Black and white photograph of Olive Peat (nee Matthews), aged 19, in her army uniform in 1942.Olive Peat
"A lot of us, it was getting out of doing housework for $5 a month. That was the truth. That’s what we did. We worked for $5 a month and got Wednesday afternoon off"
I’m Olive Matthews, Olive May Matthews, Peat is my married name and I was born in Emerson, Manitoba, 1923. I guess I joined because my two brothers had been taken POWs in Hong Kong, and I never got to see them before they left. And so I joined up.
Jeez, we all wanted to go, and we had, I had gained the rank of sergeant because I was a sergeant in that company and, but you had to revert to the rank of private to go overseas because you were joining another army. But I finally got my stripes back after two, or nearly two years overseas.
We spent a little bit of orientation at Camp Aldershot in England. That’s where we went to and we were there for about three weeks or two weeks I guess, something like that. I can’t remember how long. And then I was based, posted, to what they called MS4A in CMHQ in London, England, at Canada House. That’s where CMHQ was, right at Trafalgar Square. And that’s where I served all the time.

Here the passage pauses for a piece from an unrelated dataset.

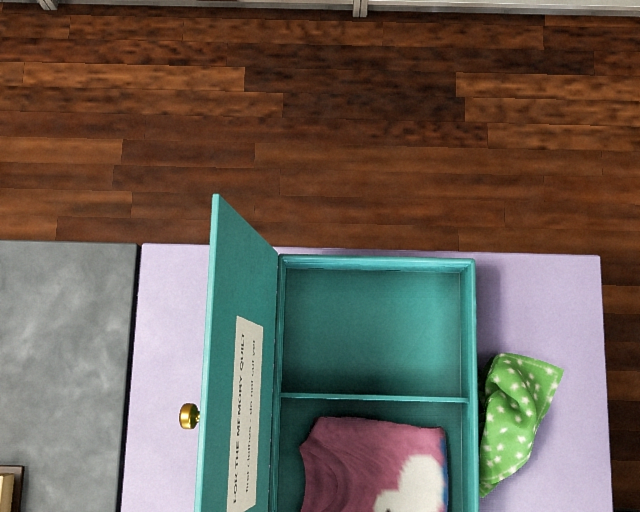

I was a clerk. Clerk typist. Five or six clerks in every office and I did typing and, but mostly, I kept track of all the military officers that were overseas and we just did the officers, we didn’t do the other ranks, like the NCOs and that, we didn’t do them. We just did the officers.

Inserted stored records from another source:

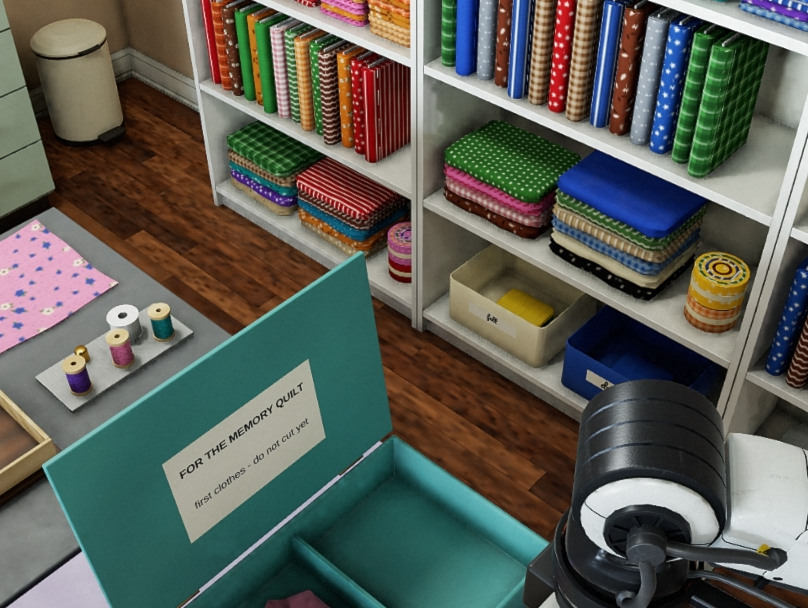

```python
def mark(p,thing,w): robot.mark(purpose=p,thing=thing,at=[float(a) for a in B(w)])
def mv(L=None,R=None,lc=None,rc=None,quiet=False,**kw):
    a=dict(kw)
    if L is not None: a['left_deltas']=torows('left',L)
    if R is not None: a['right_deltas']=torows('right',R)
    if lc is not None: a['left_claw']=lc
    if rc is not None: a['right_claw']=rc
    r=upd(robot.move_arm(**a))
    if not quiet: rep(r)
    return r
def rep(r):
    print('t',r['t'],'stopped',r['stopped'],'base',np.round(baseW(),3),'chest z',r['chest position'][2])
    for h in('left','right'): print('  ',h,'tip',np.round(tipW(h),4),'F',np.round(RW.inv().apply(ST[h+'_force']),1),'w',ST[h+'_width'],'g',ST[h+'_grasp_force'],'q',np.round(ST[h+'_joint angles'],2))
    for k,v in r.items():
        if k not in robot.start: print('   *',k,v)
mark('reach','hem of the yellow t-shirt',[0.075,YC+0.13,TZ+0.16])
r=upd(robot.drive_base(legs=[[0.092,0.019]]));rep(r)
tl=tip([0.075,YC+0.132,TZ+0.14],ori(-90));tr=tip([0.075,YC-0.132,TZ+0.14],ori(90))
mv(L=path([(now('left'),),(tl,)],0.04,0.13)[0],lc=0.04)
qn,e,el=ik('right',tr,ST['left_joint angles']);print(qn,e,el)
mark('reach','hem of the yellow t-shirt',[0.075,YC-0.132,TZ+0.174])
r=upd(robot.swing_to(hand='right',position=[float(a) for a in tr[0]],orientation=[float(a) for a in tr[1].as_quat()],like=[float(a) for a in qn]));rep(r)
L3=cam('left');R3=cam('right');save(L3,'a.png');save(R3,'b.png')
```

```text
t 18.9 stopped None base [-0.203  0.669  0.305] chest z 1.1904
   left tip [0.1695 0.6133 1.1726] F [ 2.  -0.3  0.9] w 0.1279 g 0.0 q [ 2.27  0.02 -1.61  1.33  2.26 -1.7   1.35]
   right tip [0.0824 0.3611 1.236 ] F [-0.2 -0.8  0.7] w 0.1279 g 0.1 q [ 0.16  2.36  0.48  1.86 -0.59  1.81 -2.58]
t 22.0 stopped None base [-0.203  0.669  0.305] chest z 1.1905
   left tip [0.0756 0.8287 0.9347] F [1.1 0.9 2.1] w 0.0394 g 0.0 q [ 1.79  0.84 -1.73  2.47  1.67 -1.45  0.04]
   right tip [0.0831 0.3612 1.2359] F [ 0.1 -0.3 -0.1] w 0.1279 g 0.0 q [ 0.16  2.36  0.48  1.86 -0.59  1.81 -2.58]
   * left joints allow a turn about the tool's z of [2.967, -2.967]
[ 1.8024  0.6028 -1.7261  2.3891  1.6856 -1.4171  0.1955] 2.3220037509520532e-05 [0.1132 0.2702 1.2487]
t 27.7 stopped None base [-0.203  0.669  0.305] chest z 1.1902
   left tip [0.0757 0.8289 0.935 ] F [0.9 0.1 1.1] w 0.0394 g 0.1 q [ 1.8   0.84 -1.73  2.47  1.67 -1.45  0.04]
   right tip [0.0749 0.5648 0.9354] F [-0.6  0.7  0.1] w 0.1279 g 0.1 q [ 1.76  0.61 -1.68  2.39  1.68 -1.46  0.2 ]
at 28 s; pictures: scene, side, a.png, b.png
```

A lot of us, it was getting out of doing housework for $5 a month. That was the truth. That’s what we did. We worked for $5 a month and got Wednesday afternoon off or Thursday afternoon was maid’s day off. And I went over in October ’44 and I was there from ’44 until I came back in May ’46.
Anybody wanted to know where an officer was, they phoned our office. And you know what Part Two Orders are? Well, you get Part One Orders and that’s just things that are going on daily. Part Two Orders is when you’re taken on strength of one unit, struck off strength of another and you’re killed in action, injured in action, missing in action and that’s what we had to write in on these little strips, they were about that long. And they were what they called a RODA . And we had to keep changing those as the Part Two Orders came in. We had, like we had every, all, all the officers listed, you see, and that’s what we did, we looked after. So if anybody wanted the most recent location of an, of an officer, they come to our department.
And like every company or every unit, like you know, red, Army Service Corps or the Regina Rifles or something like that, every one of those units put out their own Part Two Orders. And it was Part Two Orders and we’d come in and we’d have stacks of Part Two Orders like that come in, because they wouldn’t be able to get shipped and then all of a sudden, we’d get a big stack of them like that. And then we’d have to stay and do those and we’d work until 11:00 at night lots of times. And no overtime.